Moreover, even if the quantum state of a certain quantum field is the vacuum one, the interaction with other fields, theoretically represented by an interaction Lagrangian does exist. Just the existence of that interaction is responsible for possible transition processes form the vacuum to other quantum states.

In relativistic quantum physics, also the number of particles of a certain field is a quantum observable exactly as the momentum is. So the number of particles follows the same rules of general QM. By means of a quantum transition, you can pass from a state with zero particles (the vacuum state which is however a state) to a state with some particles.
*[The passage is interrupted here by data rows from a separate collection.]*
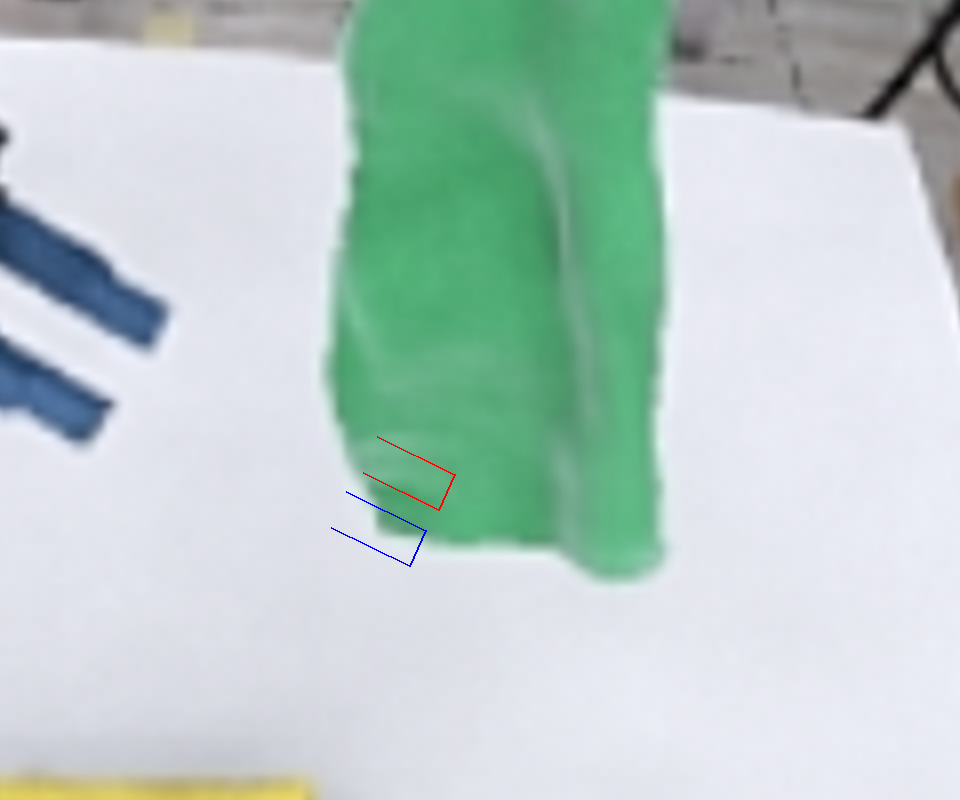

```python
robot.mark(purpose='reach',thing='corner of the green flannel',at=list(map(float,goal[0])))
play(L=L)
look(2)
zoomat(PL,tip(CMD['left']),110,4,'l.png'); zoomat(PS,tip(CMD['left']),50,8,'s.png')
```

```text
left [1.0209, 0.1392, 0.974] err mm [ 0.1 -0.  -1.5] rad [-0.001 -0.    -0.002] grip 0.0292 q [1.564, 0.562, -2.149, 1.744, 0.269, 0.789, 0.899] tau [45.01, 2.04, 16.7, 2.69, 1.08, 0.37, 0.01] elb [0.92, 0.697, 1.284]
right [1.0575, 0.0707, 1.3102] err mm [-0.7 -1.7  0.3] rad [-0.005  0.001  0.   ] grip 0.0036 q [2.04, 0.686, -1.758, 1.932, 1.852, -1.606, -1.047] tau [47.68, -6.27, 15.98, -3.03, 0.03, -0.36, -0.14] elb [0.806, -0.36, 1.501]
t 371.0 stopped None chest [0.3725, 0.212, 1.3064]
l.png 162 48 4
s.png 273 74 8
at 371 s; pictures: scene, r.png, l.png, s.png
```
When some already existing particles make free an amount of momentum and energy, in principle, these quantities can be spent in changing the states into all states admitted by the conservation lows of the physical system. Each possibility has its own probability to become real in accordance with quantum rules described by the interaction Lagrangian. In particular the vacuum state of a field can be transformed into a different quantum state containing particles, in principle for every conceivable quantum field.

As an example consider the hydrogen atom (actually I will consider the electron only). The electron in the atom, in particular, interacts with the external (i.e. not produced by the proton) EM field, even if this EM field is in the vacuum state (absence of photons). The composite state of the complete system: electron in the ground state and EM field in the vacuum state is stable. But if you lift the electron to the first excited level of the atom and keep the EM field in the vacuum state, you have an unstable overall state in view of the particular form of the interaction Lagrangian. There is a non-negligible probability to transform the vacuum EM state into a state containing photons and the excited state of the electron into the ground state. In this case the energy content of the electron (the difference with respect to the energy of the ground state) passes to the state of EM field in terms of one or more photons.